Hai appena ricevuto un’offerta di lavoro interessante, tutto sembra perfetto fino al momento in cui vedi quella clausola: “La retribuzione è coperta da patto di riservatezza”. Cosa significa esattamente? Puoi negoziare questa condizione? E soprattutto, quali sono i tuoi diritti nel momento in cui la firmi?

Negli ultimi anni gli accordi di non-divulgazione (NDA) sugli stipendi sono diventati sempre più comuni, specialmente in aziende di medie e grandi dimensioni, multinazionali e startup. La pratica nasce con l’intento dichiarato di proteggere informazioni sensibili aziendali, ma nella pratica crea una zona grigia dove i diritti del lavoratore non sempre sono chiari. Dopo vent’anni passati come direttore amministrativo in una cooperativa sociale, ho visto come questa dinamica possa incidere sulla trasparenza salariale e sulle possibilità reali di contrattazione.

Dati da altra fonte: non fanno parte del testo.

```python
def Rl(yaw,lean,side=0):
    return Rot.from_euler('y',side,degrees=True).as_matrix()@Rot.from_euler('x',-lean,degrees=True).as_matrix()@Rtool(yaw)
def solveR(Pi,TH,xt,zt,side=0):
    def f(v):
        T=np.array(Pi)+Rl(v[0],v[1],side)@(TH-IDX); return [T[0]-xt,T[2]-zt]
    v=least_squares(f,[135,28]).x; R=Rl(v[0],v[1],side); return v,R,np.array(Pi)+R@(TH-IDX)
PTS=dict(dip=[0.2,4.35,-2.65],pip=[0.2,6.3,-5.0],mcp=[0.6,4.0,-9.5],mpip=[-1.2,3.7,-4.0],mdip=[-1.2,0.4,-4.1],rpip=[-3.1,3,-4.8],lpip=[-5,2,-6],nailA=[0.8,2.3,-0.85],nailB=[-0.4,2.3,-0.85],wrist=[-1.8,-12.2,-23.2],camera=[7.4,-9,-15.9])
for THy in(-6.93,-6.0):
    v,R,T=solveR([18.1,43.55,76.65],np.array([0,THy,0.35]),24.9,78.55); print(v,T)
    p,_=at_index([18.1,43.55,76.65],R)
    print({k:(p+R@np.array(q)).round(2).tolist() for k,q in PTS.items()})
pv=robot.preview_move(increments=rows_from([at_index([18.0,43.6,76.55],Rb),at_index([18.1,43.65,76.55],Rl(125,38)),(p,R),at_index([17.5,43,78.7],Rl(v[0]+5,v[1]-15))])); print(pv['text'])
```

Cosa dice la legge italiana su questi patti

La buona notizia è che l’ordinamento italiano non vieta esplicitamente gli accordi di riservatezza sul compenso. La cattiva notizia è che non li regola nemmeno chiaramente. Siamo in una zona dove il principio generale della Contrattazione collettiva e i diritti costituzionali si scontrano con la libertà contrattuale privata.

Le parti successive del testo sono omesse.